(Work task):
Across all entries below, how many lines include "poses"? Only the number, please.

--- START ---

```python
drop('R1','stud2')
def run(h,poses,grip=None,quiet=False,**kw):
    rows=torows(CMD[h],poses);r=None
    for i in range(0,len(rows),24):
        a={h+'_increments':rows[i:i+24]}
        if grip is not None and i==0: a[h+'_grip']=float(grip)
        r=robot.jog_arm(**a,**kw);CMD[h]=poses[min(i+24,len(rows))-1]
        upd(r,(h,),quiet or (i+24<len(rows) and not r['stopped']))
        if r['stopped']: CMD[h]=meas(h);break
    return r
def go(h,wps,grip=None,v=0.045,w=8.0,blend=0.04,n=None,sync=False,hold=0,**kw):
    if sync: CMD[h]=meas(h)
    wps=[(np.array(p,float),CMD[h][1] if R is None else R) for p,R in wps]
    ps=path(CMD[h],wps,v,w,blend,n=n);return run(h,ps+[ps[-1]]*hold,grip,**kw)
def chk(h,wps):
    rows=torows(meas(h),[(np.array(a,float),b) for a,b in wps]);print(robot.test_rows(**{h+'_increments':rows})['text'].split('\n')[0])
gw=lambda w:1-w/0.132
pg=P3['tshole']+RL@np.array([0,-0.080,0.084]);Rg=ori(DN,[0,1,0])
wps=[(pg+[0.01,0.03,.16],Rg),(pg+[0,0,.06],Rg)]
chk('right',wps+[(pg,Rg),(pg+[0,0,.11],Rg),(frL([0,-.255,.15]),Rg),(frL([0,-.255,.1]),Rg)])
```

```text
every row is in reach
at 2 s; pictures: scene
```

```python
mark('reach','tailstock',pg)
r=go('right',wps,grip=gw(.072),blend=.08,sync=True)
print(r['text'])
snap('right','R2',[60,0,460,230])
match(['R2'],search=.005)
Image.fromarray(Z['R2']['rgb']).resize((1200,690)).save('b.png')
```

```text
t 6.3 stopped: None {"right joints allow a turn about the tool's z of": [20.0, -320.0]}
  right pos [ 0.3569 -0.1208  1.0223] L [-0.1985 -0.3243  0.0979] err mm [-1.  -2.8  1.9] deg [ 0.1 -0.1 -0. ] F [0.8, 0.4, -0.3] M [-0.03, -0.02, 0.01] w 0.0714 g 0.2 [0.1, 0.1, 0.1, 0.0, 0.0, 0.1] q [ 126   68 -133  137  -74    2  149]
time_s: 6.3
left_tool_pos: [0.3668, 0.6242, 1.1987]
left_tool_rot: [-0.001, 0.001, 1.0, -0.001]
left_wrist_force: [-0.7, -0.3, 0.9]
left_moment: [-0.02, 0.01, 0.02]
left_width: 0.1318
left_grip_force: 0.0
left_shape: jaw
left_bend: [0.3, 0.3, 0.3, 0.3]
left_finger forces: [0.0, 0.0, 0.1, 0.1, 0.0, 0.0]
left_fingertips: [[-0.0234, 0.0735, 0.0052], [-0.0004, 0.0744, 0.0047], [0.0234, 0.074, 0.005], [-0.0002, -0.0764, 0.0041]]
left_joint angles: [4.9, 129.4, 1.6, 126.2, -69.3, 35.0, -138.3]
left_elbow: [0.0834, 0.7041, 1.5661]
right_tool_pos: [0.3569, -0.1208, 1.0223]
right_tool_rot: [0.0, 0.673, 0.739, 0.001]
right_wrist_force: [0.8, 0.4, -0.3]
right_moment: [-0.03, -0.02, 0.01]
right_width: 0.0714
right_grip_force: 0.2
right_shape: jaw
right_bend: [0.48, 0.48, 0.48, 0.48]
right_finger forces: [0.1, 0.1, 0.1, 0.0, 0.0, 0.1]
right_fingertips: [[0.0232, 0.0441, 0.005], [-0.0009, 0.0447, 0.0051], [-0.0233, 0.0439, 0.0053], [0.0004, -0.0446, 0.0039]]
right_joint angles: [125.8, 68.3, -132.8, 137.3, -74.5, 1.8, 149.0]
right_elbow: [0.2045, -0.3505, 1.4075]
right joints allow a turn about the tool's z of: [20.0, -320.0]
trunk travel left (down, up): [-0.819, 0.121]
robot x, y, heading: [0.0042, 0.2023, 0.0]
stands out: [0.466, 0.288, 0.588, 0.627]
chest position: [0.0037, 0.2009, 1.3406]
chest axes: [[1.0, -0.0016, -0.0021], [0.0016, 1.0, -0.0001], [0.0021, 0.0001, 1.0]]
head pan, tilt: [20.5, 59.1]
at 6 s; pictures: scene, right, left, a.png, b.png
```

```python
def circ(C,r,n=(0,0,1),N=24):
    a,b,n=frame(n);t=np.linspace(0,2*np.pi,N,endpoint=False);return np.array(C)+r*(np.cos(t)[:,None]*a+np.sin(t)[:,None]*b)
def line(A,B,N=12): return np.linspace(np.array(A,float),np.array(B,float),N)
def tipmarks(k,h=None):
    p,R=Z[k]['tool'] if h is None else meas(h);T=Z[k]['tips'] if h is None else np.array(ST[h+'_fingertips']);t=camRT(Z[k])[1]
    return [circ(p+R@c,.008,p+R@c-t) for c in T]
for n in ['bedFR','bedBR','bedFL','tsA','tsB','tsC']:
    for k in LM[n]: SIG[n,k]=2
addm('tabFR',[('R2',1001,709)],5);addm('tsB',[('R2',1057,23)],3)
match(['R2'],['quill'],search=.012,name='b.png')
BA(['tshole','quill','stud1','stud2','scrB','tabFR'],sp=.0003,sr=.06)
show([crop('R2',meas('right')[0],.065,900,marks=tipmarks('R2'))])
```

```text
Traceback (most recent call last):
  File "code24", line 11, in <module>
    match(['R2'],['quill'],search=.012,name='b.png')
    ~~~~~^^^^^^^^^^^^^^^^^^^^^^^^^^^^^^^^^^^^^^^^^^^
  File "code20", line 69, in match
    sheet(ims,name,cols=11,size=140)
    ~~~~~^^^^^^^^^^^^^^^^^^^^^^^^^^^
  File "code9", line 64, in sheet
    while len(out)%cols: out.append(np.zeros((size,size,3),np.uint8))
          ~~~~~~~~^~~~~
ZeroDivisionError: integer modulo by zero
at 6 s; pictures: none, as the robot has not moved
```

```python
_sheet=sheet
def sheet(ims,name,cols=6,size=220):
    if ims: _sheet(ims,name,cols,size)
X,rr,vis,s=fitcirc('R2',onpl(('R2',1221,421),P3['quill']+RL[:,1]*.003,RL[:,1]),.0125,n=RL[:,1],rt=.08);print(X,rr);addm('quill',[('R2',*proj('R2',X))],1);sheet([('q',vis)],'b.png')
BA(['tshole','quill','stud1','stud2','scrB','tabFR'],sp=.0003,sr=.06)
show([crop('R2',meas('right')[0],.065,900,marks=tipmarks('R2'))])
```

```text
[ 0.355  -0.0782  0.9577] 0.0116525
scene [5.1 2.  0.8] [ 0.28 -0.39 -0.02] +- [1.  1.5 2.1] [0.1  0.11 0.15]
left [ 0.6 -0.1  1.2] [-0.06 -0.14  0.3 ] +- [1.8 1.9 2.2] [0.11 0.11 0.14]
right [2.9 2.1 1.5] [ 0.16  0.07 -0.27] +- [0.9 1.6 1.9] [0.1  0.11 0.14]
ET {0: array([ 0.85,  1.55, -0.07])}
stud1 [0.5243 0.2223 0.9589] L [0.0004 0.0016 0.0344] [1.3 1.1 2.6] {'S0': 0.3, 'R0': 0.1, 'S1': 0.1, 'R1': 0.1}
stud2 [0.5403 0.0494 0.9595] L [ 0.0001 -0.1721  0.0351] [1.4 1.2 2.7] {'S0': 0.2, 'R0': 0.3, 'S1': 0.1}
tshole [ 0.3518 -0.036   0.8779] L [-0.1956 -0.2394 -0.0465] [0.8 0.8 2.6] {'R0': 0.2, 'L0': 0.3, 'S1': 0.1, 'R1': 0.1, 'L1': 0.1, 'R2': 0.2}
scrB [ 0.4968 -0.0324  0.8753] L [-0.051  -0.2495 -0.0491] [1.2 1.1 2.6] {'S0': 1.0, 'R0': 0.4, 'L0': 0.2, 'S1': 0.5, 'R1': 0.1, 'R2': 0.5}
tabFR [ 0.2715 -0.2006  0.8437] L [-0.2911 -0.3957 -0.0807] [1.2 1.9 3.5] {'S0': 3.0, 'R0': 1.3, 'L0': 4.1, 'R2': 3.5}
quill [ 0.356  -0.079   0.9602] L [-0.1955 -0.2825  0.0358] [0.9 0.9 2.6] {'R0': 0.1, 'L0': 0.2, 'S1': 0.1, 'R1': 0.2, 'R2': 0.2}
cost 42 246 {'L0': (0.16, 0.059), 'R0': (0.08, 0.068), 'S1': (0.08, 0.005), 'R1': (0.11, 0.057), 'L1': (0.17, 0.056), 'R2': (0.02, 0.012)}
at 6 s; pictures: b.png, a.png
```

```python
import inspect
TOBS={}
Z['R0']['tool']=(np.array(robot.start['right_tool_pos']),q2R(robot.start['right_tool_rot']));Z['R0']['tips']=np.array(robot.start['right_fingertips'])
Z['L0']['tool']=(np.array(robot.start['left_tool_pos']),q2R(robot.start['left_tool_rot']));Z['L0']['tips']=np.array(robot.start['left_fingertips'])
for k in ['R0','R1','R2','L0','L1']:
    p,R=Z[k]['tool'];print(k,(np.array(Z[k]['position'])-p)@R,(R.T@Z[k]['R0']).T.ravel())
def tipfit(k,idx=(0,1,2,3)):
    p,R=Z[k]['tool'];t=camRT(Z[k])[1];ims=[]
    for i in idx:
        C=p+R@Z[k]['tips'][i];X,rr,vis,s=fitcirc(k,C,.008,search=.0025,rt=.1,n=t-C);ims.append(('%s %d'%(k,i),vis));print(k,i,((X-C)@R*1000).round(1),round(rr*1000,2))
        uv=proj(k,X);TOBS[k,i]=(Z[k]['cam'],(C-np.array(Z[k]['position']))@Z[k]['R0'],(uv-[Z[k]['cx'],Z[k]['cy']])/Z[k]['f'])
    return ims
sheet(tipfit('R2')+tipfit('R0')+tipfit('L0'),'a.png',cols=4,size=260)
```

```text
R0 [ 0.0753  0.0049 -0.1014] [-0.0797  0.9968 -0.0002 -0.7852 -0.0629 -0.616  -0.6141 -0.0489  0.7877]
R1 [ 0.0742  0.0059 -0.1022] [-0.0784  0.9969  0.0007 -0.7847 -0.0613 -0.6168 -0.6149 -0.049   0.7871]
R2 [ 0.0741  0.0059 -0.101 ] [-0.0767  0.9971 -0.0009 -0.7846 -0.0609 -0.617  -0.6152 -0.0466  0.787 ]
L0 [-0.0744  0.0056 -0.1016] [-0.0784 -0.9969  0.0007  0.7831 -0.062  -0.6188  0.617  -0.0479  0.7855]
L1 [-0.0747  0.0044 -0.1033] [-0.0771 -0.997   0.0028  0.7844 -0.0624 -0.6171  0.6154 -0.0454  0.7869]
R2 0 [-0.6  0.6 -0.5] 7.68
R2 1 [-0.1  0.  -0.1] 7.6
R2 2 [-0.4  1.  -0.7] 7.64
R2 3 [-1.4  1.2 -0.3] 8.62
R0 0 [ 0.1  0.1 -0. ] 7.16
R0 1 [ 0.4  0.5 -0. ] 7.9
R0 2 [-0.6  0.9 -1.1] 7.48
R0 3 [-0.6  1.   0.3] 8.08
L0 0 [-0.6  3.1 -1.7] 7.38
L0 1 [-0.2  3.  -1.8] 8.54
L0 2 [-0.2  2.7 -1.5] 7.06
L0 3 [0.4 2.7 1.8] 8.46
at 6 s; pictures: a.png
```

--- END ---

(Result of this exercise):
3